The life of a child in Gaza, in the 10th month of this conflict, is not life.. We can’t say enough – there is nowhere safe, and everything is running out – food, water, fuel, medicine. Everything,” he said. speakSpeaking from Amman, Jordan.

Mr Oweis recently visited Gaza, where he was “shocked by the level of suffering, devastation and mass displacement”.

Overloaded sanitation system

He told of walking through “a maze of makeshift shelters” where “you struggled to climb up onto the sand where they lay and smelled the stench of sewage that permeated the surrounding passageways”.

Water and waste are a major problem, he said, referring to the situation in Deir Al-Balah, where most of the displaced have fled in recent months.

The partially functioning sanitation system there is estimated to be seven times overloaded at capacity, meaning the decades-old sewage network is mostly clogged and leaking.

Lack of medicine

“Families have been asking me urgently for soap and toiletries. They are using water and salt to clean their children or boiling water with lemon to try to treat skin rashes,” said Mr Oweis.

“They told me that doctors did not have the capacity or the medicine to treat them, with more serious cases coming in every hour and no supplies on the shelves. And so, the rash spread.”

He pointed to a severe shortage of medicines for children with cancer, congenital diseases and other underlying conditions.

While at Al-Aqsa Hospital, Mr. Oweis met a 10-year-old boy named Abdel Rahman, whose leg was injured in an airstrike and never healed. He was later diagnosed with bone cancer.

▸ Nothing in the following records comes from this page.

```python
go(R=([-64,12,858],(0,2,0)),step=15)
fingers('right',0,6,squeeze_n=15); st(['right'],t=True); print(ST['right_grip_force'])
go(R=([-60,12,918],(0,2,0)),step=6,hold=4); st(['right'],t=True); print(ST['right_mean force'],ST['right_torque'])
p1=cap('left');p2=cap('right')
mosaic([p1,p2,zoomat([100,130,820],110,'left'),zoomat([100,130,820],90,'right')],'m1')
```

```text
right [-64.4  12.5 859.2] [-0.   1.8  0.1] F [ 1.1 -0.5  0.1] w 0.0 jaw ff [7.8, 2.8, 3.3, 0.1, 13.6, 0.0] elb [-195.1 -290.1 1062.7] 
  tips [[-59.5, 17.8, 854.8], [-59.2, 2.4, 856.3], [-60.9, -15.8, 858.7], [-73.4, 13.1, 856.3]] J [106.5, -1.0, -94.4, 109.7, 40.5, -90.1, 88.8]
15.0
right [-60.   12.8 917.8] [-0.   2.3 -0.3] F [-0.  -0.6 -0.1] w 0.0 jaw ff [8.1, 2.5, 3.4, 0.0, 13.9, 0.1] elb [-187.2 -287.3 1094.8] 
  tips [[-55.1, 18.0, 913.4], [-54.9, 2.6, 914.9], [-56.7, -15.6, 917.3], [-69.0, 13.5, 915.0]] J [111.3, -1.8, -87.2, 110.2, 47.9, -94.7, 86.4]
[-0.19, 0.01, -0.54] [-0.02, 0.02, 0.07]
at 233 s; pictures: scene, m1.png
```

The boy’s mother, Samar, told him that she wished her son would die so he wouldn’t have to suffer – something she couldn’t believe she would wish for.

Slow death sentence

A sick child in the Gaza Strip has been sentenced to a slow death because he was denied the treatment he needed and was unlikely to survive long enough to recover from the disease.“, said Mr. Oweis.

“Their only hope for survival is a ceasefire. Gaza’s children still cling to the belief that this day will come, and UNICEF shares that hope.”

“Achieving a ceasefire is still possible, more necessary than ever and long overdue, and everyone must do everything in their power to support it,” he stressed.